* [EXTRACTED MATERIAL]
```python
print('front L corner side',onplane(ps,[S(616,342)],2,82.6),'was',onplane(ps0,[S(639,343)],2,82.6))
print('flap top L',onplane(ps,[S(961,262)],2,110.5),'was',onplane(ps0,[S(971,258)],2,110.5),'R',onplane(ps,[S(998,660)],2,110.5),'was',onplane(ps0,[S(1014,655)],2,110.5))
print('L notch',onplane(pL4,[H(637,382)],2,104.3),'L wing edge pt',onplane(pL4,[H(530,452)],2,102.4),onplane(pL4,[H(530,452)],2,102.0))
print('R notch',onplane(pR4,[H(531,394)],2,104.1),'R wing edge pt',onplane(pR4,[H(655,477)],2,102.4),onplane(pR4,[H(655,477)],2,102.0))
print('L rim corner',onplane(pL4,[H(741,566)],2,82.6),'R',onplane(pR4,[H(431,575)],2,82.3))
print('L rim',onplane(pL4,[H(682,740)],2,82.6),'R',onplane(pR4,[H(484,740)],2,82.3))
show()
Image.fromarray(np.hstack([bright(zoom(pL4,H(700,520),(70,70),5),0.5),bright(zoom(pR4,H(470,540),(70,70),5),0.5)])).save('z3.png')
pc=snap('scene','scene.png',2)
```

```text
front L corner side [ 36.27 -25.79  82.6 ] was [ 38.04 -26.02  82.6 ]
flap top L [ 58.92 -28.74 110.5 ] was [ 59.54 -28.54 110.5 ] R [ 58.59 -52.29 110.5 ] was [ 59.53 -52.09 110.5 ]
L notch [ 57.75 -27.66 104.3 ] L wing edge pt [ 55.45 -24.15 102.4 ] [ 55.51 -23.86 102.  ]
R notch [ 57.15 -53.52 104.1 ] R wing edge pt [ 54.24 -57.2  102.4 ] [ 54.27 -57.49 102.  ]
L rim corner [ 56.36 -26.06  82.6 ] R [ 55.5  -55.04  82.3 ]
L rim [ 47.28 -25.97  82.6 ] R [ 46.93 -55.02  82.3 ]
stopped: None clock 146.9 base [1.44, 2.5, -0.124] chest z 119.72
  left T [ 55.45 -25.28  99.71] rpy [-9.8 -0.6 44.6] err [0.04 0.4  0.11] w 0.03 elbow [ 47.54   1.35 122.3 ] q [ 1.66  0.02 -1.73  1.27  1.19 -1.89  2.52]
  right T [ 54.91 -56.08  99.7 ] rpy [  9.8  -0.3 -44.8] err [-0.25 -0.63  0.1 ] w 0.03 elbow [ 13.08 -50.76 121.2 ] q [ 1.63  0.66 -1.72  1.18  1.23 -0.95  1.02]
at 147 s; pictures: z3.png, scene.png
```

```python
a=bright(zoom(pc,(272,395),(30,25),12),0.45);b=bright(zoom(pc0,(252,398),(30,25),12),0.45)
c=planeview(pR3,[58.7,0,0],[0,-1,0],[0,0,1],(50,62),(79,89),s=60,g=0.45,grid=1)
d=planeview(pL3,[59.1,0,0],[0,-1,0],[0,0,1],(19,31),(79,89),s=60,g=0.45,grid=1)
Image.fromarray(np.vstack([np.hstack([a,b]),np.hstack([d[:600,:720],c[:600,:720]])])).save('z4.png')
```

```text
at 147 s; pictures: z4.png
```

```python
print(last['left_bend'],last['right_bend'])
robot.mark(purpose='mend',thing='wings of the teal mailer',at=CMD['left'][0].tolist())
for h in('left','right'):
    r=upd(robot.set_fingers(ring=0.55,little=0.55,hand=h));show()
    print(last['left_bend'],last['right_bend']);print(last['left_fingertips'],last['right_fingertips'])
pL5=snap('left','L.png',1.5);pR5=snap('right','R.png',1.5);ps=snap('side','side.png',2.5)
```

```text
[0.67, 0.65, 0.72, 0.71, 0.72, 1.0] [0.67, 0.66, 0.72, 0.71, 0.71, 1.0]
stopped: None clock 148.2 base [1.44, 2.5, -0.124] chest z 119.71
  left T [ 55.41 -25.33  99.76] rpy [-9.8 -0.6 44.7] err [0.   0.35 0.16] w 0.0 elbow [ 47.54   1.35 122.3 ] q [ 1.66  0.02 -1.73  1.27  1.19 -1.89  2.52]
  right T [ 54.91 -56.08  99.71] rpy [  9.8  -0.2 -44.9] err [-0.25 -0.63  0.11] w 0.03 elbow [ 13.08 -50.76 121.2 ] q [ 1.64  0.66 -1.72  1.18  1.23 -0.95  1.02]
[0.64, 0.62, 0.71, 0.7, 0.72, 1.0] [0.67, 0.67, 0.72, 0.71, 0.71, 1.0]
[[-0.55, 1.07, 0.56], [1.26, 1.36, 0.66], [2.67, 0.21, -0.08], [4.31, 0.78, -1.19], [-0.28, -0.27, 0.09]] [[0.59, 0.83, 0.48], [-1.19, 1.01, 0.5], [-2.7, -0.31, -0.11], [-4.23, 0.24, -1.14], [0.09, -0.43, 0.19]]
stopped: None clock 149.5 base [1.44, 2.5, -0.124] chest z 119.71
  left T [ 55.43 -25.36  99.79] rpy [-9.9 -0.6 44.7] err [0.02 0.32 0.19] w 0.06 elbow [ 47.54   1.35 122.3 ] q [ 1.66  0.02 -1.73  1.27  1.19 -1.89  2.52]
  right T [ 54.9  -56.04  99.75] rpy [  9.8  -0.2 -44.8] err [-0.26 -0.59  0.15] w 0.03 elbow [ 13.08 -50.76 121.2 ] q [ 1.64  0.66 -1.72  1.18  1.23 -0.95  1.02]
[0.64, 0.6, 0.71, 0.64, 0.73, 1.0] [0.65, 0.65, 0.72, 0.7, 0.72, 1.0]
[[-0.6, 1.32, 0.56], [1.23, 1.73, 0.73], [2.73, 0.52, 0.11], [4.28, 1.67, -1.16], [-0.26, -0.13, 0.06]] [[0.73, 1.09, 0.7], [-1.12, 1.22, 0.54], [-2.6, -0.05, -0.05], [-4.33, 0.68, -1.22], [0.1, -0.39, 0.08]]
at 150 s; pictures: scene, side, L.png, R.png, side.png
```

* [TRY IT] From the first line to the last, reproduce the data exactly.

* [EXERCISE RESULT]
```python
print('front L corner side',onplane(ps,[S(616,342)],2,82.6),'was',onplane(ps0,[S(639,343)],2,82.6))
print('flap top L',onplane(ps,[S(961,262)],2,110.5),'was',onplane(ps0,[S(971,258)],2,110.5),'R',onplane(ps,[S(998,660)],2,110.5),'was',onplane(ps0,[S(1014,655)],2,110.5))
print('L notch',onplane(pL4,[H(637,382)],2,104.3),'L wing edge pt',onplane(pL4,[H(530,452)],2,102.4),onplane(pL4,[H(530,452)],2,102.0))
print('R notch',onplane(pR4,[H(531,394)],2,104.1),'R wing edge pt',onplane(pR4,[H(655,477)],2,102.4),onplane(pR4,[H(655,477)],2,102.0))
print('L rim corner',onplane(pL4,[H(741,566)],2,82.6),'R',onplane(pR4,[H(431,575)],2,82.3))
print('L rim',onplane(pL4,[H(682,740)],2,82.6),'R',onplane(pR4,[H(484,740)],2,82.3))
show()
Image.fromarray(np.hstack([bright(zoom(pL4,H(700,520),(70,70),5),0.5),bright(zoom(pR4,H(470,540),(70,70),5),0.5)])).save('z3.png')
pc=snap('scene','scene.png',2)
```

```text
front L corner side [ 36.27 -25.79  82.6 ] was [ 38.04 -26.02  82.6 ]
flap top L [ 58.92 -28.74 110.5 ] was [ 59.54 -28.54 110.5 ] R [ 58.59 -52.29 110.5 ] was [ 59.53 -52.09 110.5 ]
L notch [ 57.75 -27.66 104.3 ] L wing edge pt [ 55.45 -24.15 102.4 ] [ 55.51 -23.86 102.  ]
R notch [ 57.15 -53.52 104.1 ] R wing edge pt [ 54.24 -57.2  102.4 ] [ 54.27 -57.49 102.  ]
L rim corner [ 56.36 -26.06  82.6 ] R [ 55.5  -55.04  82.3 ]
L rim [ 47.28 -25.97  82.6 ] R [ 46.93 -55.02  82.3 ]
stopped: None clock 146.9 base [1.44, 2.5, -0.124] chest z 119.72
  left T [ 55.45 -25.28  99.71] rpy [-9.8 -0.6 44.6] err [0.04 0.4  0.11] w 0.03 elbow [ 47.54   1.35 122.3 ] q [ 1.66  0.02 -1.73  1.27  1.19 -1.89  2.52]
  right T [ 54.91 -56.08  99.7 ] rpy [  9.8  -0.3 -44.8] err [-0.25 -0.63  0.1 ] w 0.03 elbow [ 13.08 -50.76 121.2 ] q [ 1.63  0.66 -1.72  1.18  1.23 -0.95  1.02]
at 147 s; pictures: z3.png, scene.png
```

```python
a=bright(zoom(pc,(272,395),(30,25),12),0.45);b=bright(zoom(pc0,(252,398),(30,25),12),0.45)
c=planeview(pR3,[58.7,0,0],[0,-1,0],[0,0,1],(50,62),(79,89),s=60,g=0.45,grid=1)
d=planeview(pL3,[59.1,0,0],[0,-1,0],[0,0,1],(19,31),(79,89),s=60,g=0.45,grid=1)
Image.fromarray(np.vstack([np.hstack([a,b]),np.hstack([d[:600,:720],c[:600,:720]])])).save('z4.png')
```

```text
at 147 s; pictures: z4.png
```

```python
print(last['left_bend'],last['right_bend'])
robot.mark(purpose='mend',thing='wings of the teal mailer',at=CMD['left'][0].tolist())
for h in('left','right'):
    r=upd(robot.set_fingers(ring=0.55,little=0.55,hand=h));show()
    print(last['left_bend'],last['right_bend']);print(last['left_fingertips'],last['right_fingertips'])
pL5=snap('left','L.png',1.5);pR5=snap('right','R.png',1.5);ps=snap('side','side.png',2.5)
```

```text
[0.67, 0.65, 0.72, 0.71, 0.72, 1.0] [0.67, 0.66, 0.72, 0.71, 0.71, 1.0]
stopped: None clock 148.2 base [1.44, 2.5, -0.124] chest z 119.71
  left T [ 55.41 -25.33  99.76] rpy [-9.8 -0.6 44.7] err [0.   0.35 0.16] w 0.0 elbow [ 47.54   1.35 122.3 ] q [ 1.66  0.02 -1.73  1.27  1.19 -1.89  2.52]
  right T [ 54.91 -56.08  99.71] rpy [  9.8  -0.2 -44.9] err [-0.25 -0.63  0.11] w 0.03 elbow [ 13.08 -50.76 121.2 ] q [ 1.64  0.66 -1.72  1.18  1.23 -0.95  1.02]
[0.64, 0.62, 0.71, 0.7, 0.72, 1.0] [0.67, 0.67, 0.72, 0.71, 0.71, 1.0]
[[-0.55, 1.07, 0.56], [1.26, 1.36, 0.66], [2.67, 0.21, -0.08], [4.31, 0.78, -1.19], [-0.28, -0.27, 0.09]] [[0.59, 0.83, 0.48], [-1.19, 1.01, 0.5], [-2.7, -0.31, -0.11], [-4.23, 0.24, -1.14], [0.09, -0.43, 0.19]]
stopped: None clock 149.5 base [1.44, 2.5, -0.124] chest z 119.71
  left T [ 55.43 -25.36  99.79] rpy [-9.9 -0.6 44.7] err [0.02 0.32 0.19] w 0.06 elbow [ 47.54   1.35 122.3 ] q [ 1.66  0.02 -1.73  1.27  1.19 -1.89  2.52]
  right T [ 54.9  -56.04  99.75] rpy [  9.8  -0.2 -44.8] err [-0.26 -0.59  0.15] w 0.03 elbow [ 13.08 -50.76 121.2 ] q [ 1.64  0.66 -1.72  1.18  1.23 -0.95  1.02]
[0.64, 0.6, 0.71, 0.64, 0.73, 1.0] [0.65, 0.65, 0.72, 0.7, 0.72, 1.0]
[[-0.6, 1.32, 0.56], [1.23, 1.73, 0.73], [2.73, 0.52, 0.11], [4.28, 1.67, -1.16], [-0.26, -0.13, 0.06]] [[0.73, 1.09, 0.7], [-1.12, 1.22, 0.54], [-2.6, -0.05, -0.05], [-4.33, 0.68, -1.22], [0.1, -0.39, 0.08]]
at 150 s; pictures: scene, side, L.png, R.png, side.png
```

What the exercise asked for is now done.